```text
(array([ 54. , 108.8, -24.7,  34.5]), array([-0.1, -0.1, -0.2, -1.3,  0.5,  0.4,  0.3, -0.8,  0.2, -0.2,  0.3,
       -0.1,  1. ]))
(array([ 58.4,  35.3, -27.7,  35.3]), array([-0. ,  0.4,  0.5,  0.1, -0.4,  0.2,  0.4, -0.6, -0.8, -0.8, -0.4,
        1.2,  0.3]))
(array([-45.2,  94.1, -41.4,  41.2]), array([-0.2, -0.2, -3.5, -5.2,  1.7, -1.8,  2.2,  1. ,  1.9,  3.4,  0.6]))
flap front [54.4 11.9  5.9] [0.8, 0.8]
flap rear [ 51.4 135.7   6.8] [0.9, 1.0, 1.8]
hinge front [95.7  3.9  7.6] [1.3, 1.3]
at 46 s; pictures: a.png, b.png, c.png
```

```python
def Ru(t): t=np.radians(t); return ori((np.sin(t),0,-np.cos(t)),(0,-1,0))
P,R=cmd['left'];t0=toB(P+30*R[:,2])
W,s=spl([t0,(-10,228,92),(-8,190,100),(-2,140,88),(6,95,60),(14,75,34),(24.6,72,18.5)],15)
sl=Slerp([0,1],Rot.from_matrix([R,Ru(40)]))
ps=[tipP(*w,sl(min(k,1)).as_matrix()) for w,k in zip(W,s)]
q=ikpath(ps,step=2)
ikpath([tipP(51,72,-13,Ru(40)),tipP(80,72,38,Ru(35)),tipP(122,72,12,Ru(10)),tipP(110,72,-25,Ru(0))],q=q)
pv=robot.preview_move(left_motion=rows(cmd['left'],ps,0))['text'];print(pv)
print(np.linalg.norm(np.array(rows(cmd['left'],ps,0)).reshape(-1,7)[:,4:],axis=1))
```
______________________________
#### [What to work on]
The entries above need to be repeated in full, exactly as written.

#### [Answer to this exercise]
```text
(array([ 54. , 108.8, -24.7,  34.5]), array([-0.1, -0.1, -0.2, -1.3,  0.5,  0.4,  0.3, -0.8,  0.2, -0.2,  0.3,
       -0.1,  1. ]))
(array([ 58.4,  35.3, -27.7,  35.3]), array([-0. ,  0.4,  0.5,  0.1, -0.4,  0.2,  0.4, -0.6, -0.8, -0.8, -0.4,
        1.2,  0.3]))
(array([-45.2,  94.1, -41.4,  41.2]), array([-0.2, -0.2, -3.5, -5.2,  1.7, -1.8,  2.2,  1. ,  1.9,  3.4,  0.6]))
flap front [54.4 11.9  5.9] [0.8, 0.8]
flap rear [ 51.4 135.7   6.8] [0.9, 1.0, 1.8]
hinge front [95.7  3.9  7.6] [1.3, 1.3]
at 46 s; pictures: a.png, b.png, c.png
```

```python
def Ru(t): t=np.radians(t); return ori((np.sin(t),0,-np.cos(t)),(0,-1,0))
P,R=cmd['left'];t0=toB(P+30*R[:,2])
W,s=spl([t0,(-10,228,92),(-8,190,100),(-2,140,88),(6,95,60),(14,75,34),(24.6,72,18.5)],15)
sl=Slerp([0,1],Rot.from_matrix([R,Ru(40)]))
ps=[tipP(*w,sl(min(k,1)).as_matrix()) for w,k in zip(W,s)]
q=ikpath(ps,step=2)
ikpath([tipP(51,72,-13,Ru(40)),tipP(80,72,38,Ru(35)),tipP(122,72,12,Ru(10)),tipP(110,72,-25,Ru(0))],q=q)
pv=robot.preview_move(left_motion=rows(cmd['left'],ps,0))['text'];print(pv)
print(np.linalg.norm(np.array(rows(cmd['left'],ps,0)).reshape(-1,7)[:,4:],axis=1))
```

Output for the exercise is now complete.